CD Skripsi
Pengaruh Substitusi Tepung Terigu Dengan Tepung Rumput Laut (Eucheuma Cottonii) Terhadap Mutu Kulit Pie Selama Penyimpanan Dingin (50c)
ABSTRACT
This study aimed to determine the effect of substitution of wheat flour to seaweed
flour (Eucheuma cottonii) with various concentrations on the quality of pie cup
during cold storage. The research method used was a non factorial randomized block
design (RBD) with 6 levels, namely: seaweed flour F0 (0%), F20 (20%), F40 (40%),
F60 (60%), F80 (80%), and F100 (100%). Meanwhile, as a block was the storage
time, namely 0, 7, 14, and 21 days.
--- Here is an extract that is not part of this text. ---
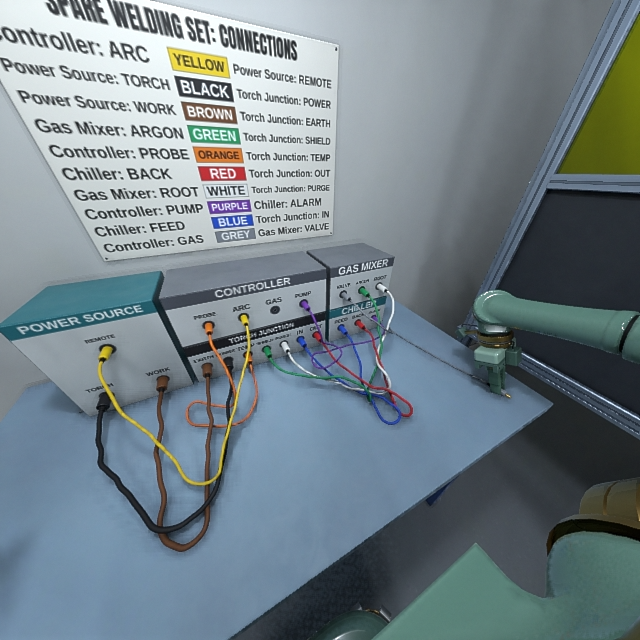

The results showed that the substitution of
seaweed flour 20% (F20) gave the best results with the characteristics of intact
appearance, neat, bright brown color (8.0), specific aroma of pie cup (6.9), savory
taste (7.8), and crunchy texture (7.8) with a moisture content value of 1.84%, fiber
content 0.12%, and a total plate number of 2.95 x 103 cfu/g for 14 days of storage.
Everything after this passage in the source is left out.